Toch heeft het weergeven van de landschapsontwikkelingen door middel van cross sections zijn beperkingen. De beelden die men oproept zijn statisch. Het eigenlijke wordingsproces is er niet in te vangen en ook weet men niet in welke mate er overlappingen optreden: de evolutie van de diverse landschapseenheden vindt niet in hetzelfde tempo plaats. Men tracht aan deze bezwaren tegemoet te komen door naast de cross sections een overzicht te geven van de krachten die door de tijd heen werkzaam zijn geweest en waardoor de doorsneden enigszins met elkaar in verband worden gebracht.
Een andere vorm van onderzoek in de historische geografie wordt gevormd door de typologisch-comparatieve methode. Bij de deelstructuren van een cultuurlandschap kunnen, al naar gelang de ruimtelijke rangschikking van de structuurelementen (individuele landschapsobjecten), diverse patronen worden onderscheiden die weer in te delen zijn naar typen. Met name voor de nederzettingspatronen en de percelering zijn meer of minder uitgesponnen typologieën uitgewerkt, die als basis kunnen fungeren voor vergelijkend onderzoek, de typologisch-comparatieve methode. Men onderscheidt monothematische (typologieën waarbij één aspect van het cultuurlandschap centraal staat) en polythematische typologieën (deze behandelen meer dan één aspect, of ze hebben betrekking op cultuurlandschappen in hun totaliteit).
Bij de typologisch-comparatieve methode staat de vormgeving van de deelstructuren voorop. Men gaat daarbij uit van twee vooronderstellingen, namelijk dat de vormgeving iets zegt over de ontstaanswijze en de ouderdom, en dat vormovereenkomst ook op een identieke ontstaanswijze wijst. De typologisch-comparatieve methode levert een aanzienlijke tijdsbesparing op en kan leiden tot goede resultaten (Vervloet, 1984).
Voor het onderzoek naar cultuurhistorische landschapselementen lijkt de retrogressieve methode het meest geschikt. De situatie van het cultuurlandschap op een bepaald moment in het verleden wordt onderzocht en er zijn voldoende elementen aanwezig die als informatiebron hiervoor kunnen dienen.
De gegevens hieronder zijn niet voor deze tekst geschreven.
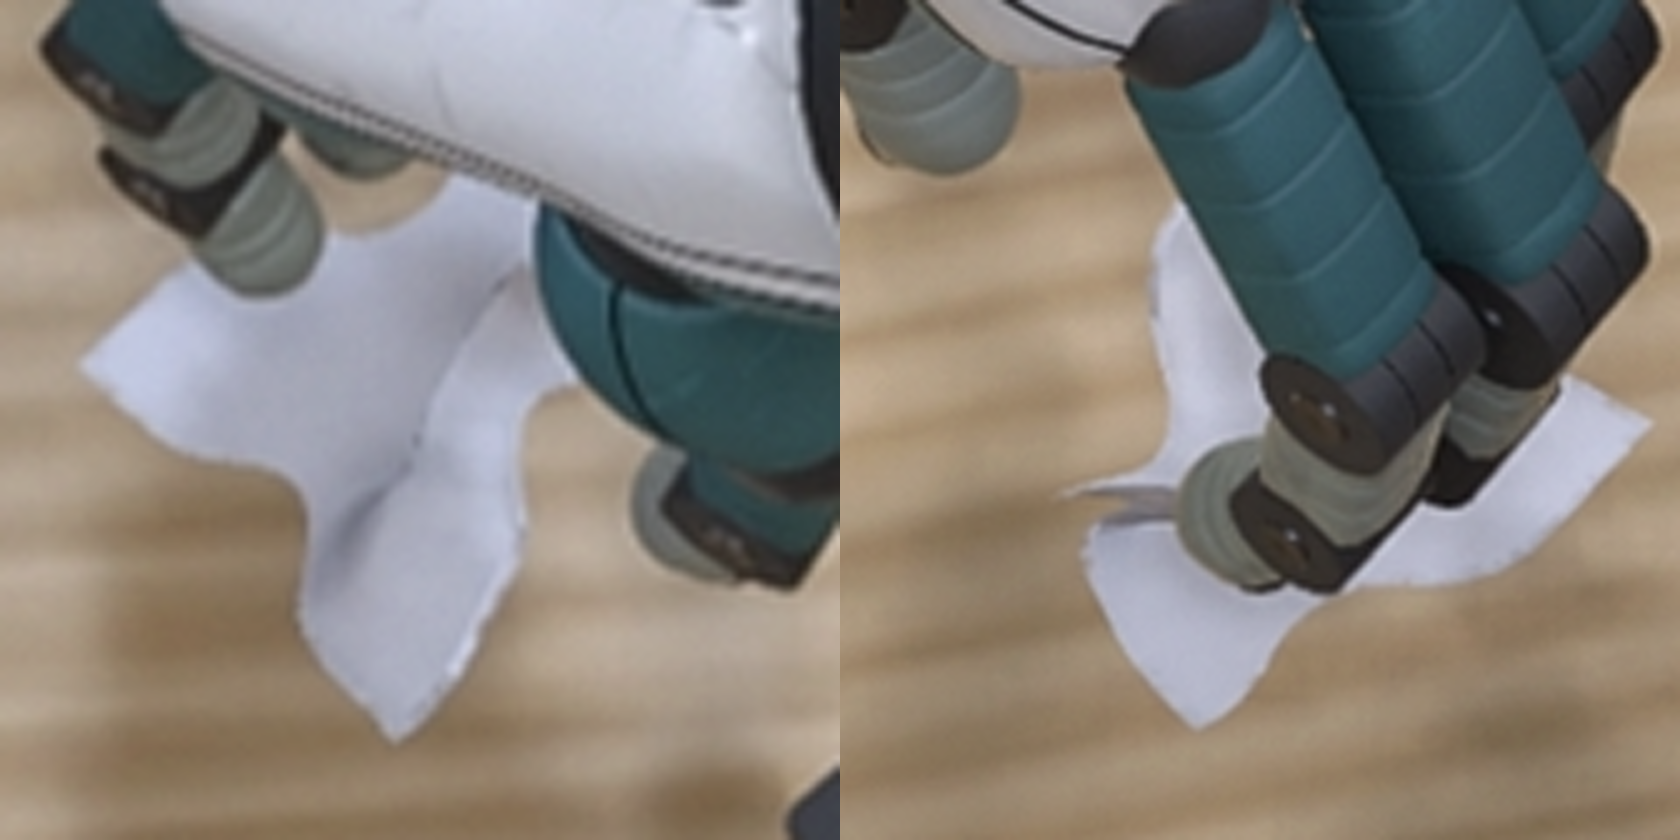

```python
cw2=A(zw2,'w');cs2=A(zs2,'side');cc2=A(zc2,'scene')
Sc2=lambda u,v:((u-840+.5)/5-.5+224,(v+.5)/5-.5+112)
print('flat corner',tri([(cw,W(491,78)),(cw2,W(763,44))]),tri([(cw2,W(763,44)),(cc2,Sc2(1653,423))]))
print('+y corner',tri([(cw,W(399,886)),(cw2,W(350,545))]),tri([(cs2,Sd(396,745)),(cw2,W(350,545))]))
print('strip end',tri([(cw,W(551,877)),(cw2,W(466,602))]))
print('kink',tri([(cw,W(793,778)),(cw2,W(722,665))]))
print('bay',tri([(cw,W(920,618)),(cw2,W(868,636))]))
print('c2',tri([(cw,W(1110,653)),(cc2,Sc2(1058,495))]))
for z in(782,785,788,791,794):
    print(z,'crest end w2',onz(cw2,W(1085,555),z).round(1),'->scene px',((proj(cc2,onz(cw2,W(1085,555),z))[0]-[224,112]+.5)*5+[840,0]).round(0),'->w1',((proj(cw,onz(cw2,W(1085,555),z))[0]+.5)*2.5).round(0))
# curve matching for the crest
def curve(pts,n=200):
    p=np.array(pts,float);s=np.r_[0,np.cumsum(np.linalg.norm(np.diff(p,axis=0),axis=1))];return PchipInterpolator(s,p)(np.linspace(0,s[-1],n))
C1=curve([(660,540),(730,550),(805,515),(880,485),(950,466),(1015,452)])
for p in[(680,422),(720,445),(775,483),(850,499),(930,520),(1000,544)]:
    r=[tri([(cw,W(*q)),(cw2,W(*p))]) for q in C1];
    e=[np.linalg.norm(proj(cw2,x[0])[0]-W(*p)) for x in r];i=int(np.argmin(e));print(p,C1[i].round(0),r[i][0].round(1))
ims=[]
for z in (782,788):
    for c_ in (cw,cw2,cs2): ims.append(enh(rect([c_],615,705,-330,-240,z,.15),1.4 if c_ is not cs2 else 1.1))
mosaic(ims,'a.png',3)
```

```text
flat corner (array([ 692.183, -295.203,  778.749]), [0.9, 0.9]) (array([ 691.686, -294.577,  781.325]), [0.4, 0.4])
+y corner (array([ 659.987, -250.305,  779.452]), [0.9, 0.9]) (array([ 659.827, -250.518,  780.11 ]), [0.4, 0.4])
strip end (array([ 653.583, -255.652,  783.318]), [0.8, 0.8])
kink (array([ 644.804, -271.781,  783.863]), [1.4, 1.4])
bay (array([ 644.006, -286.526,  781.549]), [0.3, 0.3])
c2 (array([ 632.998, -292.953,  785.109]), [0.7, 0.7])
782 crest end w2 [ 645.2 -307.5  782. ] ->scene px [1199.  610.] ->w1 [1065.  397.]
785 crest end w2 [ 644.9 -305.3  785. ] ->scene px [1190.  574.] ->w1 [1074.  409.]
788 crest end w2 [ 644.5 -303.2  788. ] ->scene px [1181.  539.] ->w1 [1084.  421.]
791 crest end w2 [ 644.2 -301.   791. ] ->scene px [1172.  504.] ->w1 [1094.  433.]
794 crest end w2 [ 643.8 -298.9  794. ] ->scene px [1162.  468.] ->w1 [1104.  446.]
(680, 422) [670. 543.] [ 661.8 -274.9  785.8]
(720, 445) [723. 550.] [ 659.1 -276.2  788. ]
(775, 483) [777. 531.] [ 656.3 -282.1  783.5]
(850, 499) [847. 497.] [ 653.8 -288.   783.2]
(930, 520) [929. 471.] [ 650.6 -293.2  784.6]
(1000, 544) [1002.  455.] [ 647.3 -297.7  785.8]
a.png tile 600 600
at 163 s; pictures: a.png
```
In het geval dat er geen relicten meer aanwezig zijn wordt er teruggevallen op kaartmateriaal en archiefstukken. Ook zal in een gedeelte van het onderzoek gebruik worden gemaakt van cross sections om een indruk te geven van de ontwikkelingen van het gebied in het verleden en van de typologisch-comparatieve methode om elementen met bepaalde patronen te kunnen onderscheiden.
De fysische afbakening van het te onderzoeken gebied is hoofdzakelijk van menselijke aard en wordt aan de oostzijde gevormd door de A50 die van Arnhem naar Apeldoorn
loopt, aan de zuidzijde door de A12 die vanuit Utrecht in de richting Duitsland werd aangelegd en aan de westzijde door de N310.
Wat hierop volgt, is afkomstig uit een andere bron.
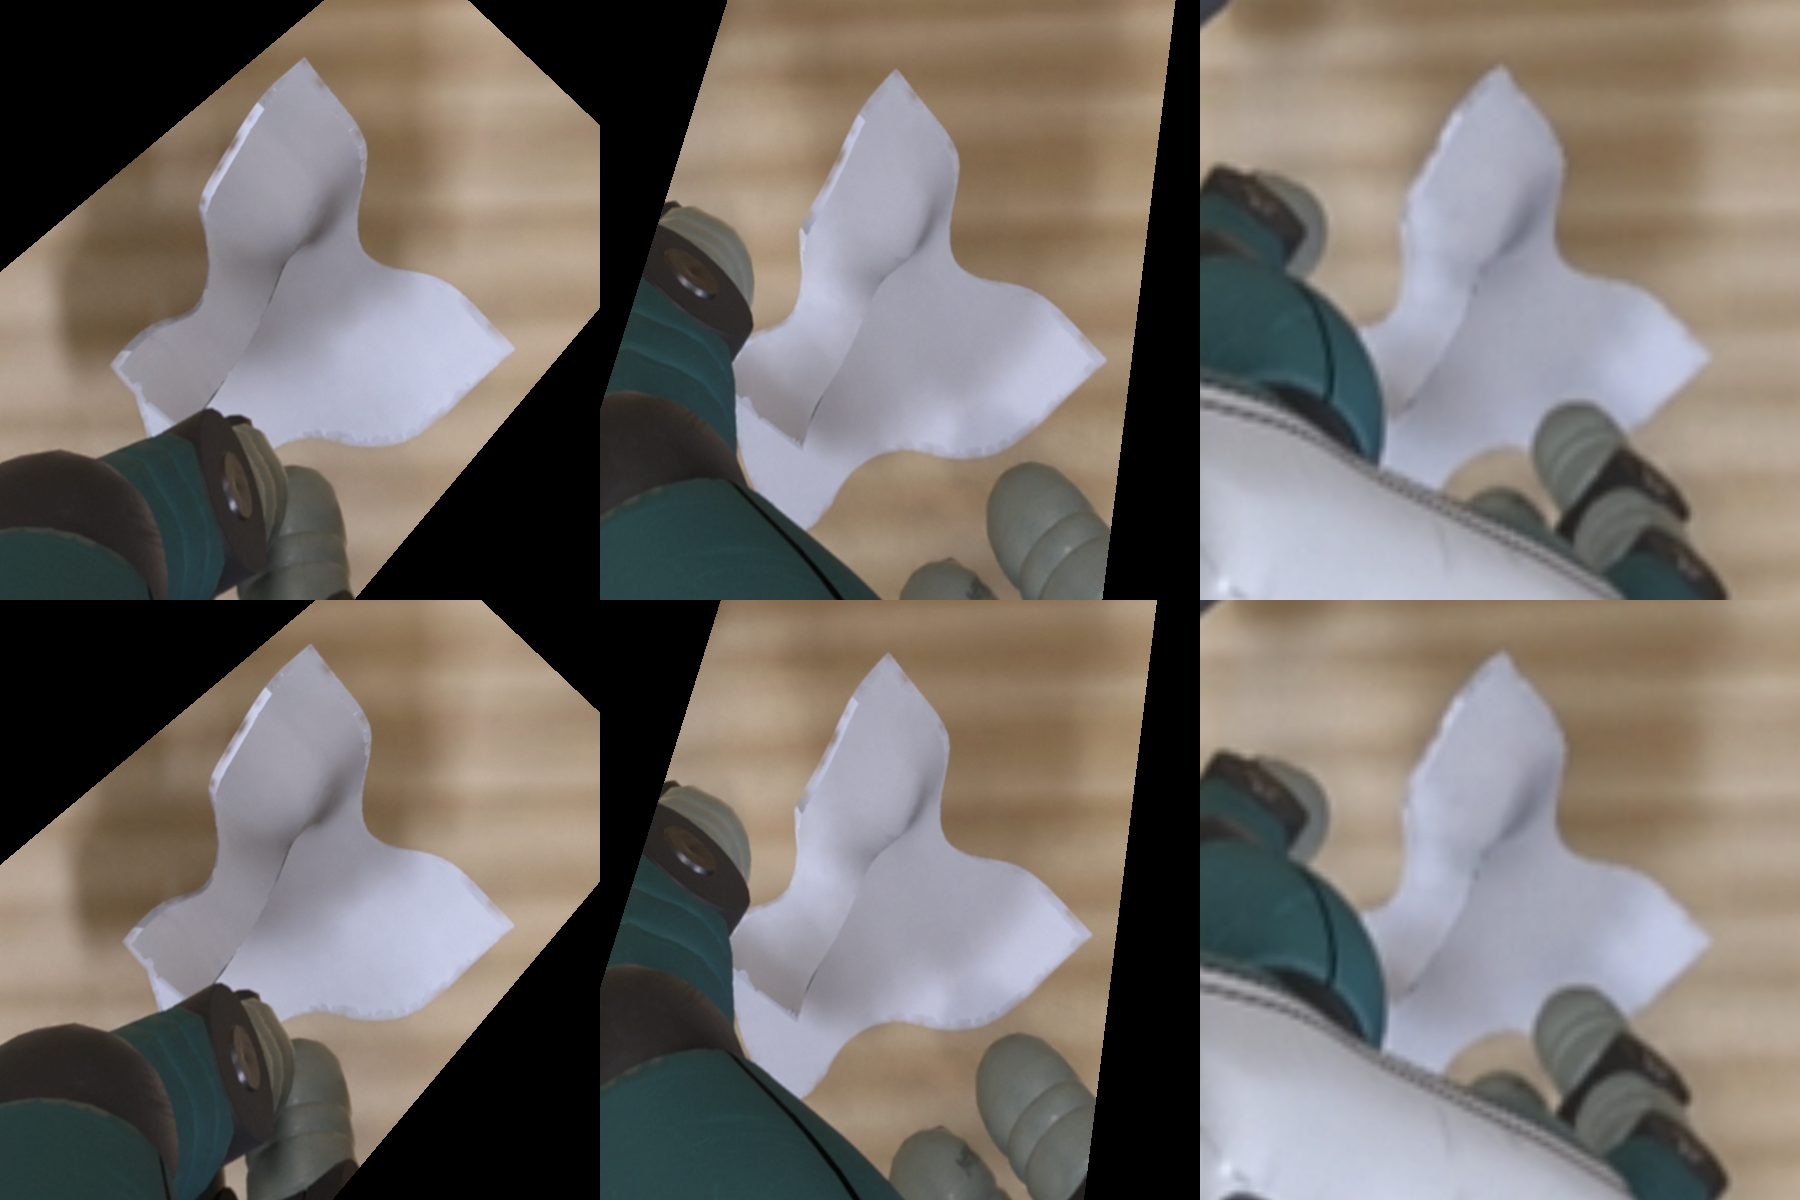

Deze weg loopt om het nationale park De Hoge Veluwe heen in de richting van Otterlo. Halverwege buigt de begrenzing naar rechts af door het park en komt ter hoogte van het zweefvliegveld Terlet weer uit op de A50 (fig.2). Door de begrenzing op deze manier te kiezen kan men het gebied scherp afbakenen en is er een grotere kans om historisch geografische objecten in het onderzoek te betrekken.
In het afgebakende gebied ligt het nationale park ‘De Hoge Veluwe’, vliegveld Deelen, het zweefvliegveld Terlet, enkele militaire terreinen en een asielzoekerscentrum.
Hoewel het te onderzoeken gebied dicht in de buurt van Arnhem ligt behoort het voor het grootste deel tot de gemeente Ede en is het gelegen in het zuidelijke deel van de Veluwe.
Kijkt men op de geomorfologische kaart dan ziet men dat de begrenzingen aan de oost en zuidzijde gevormd worden door de in de Saale ijstijd gevormde stuwwal van de oostelijke Veluwe en de stuwwal van Arnhem welke vanaf het te onderzoeken gebied langzaam afloopt naar het stroomgebied van de Rijn (fig.3).